There is an argument to be made that prohibition does have a degree of efficacy. For example the banning of alcohol at football matches in England did lead to a reduction in violence. Drink driving laws reduce road traffic accidents, and, in Scotland, research into the recently introduced minimum pricing of alcohol does seem to show a reduction in overall alcohol consumption. However it’s far too early to extrapolate any long term trends from that initiative. However, most studies would support the theory that legal and regulated supply of a drug overall generates fewer social, medical and legal problems.

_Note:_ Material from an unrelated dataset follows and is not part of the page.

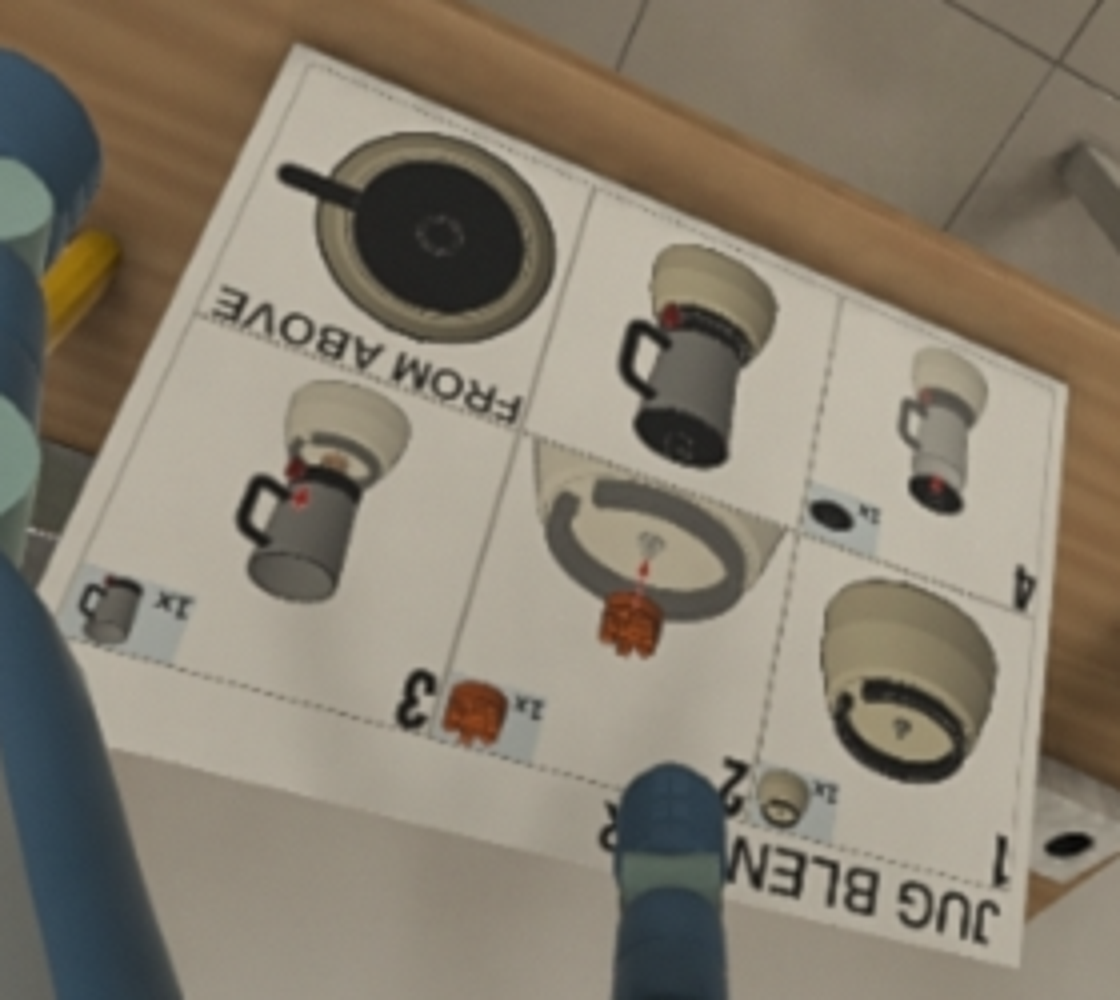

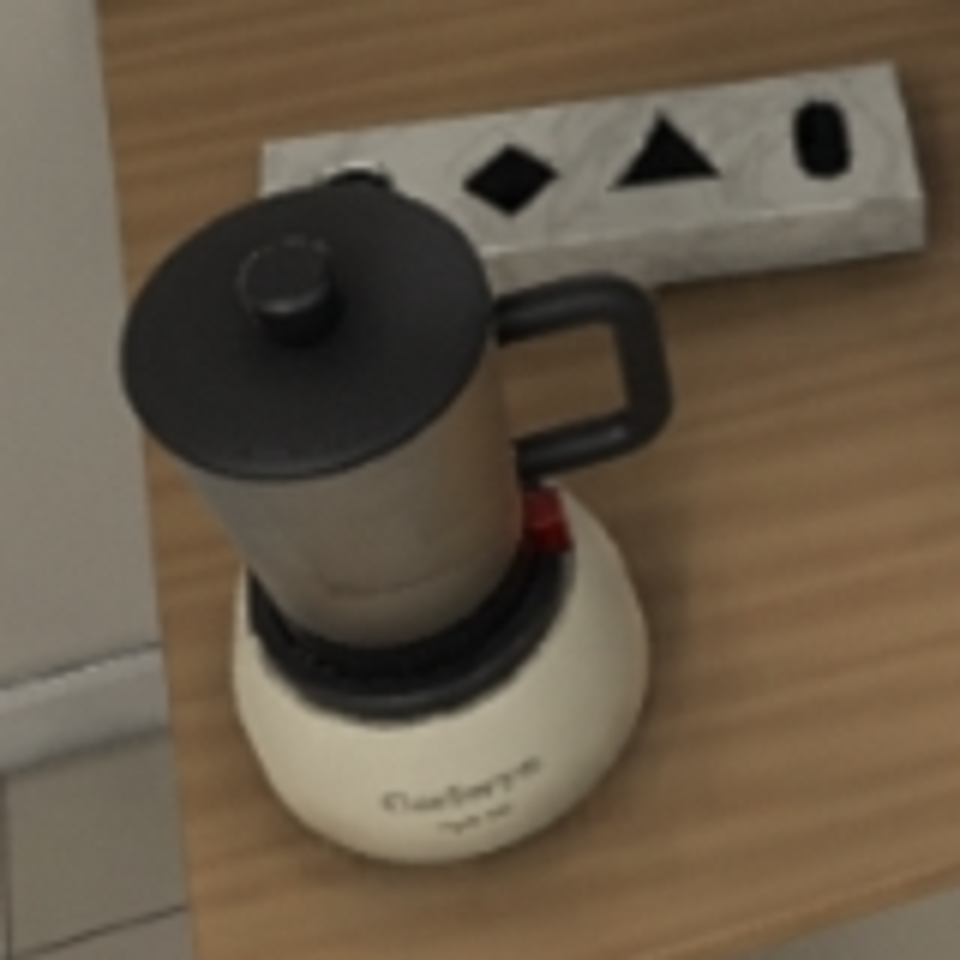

In any case, illicit drugs are, along with coffee, oil and armaments, one of the most valuable commodities in the world. That (illicit) industry simply cannot exist without a vast infrastructure to support it; cultivation, processing, distribution etc (necessitating massive corruption at government levels). Illicit drugs are irreversibly woven into global society. The United Nations Convention Against Illicit Traffic in Narcotic Drugs and Psychotropic Substances has been in force for over thirty years yet drugs are still widespread and easily available, with organised crime being the main beneficiary. Countries like Morocco, Afghanistan and Columbia pretty much depend on the cultivation and export of illicit drugs. The war on drugs was lost before it even began. I once read that the Californian economy would have collapsed if the importation of cocaine from Columbia had been seriously pursued and eradicated.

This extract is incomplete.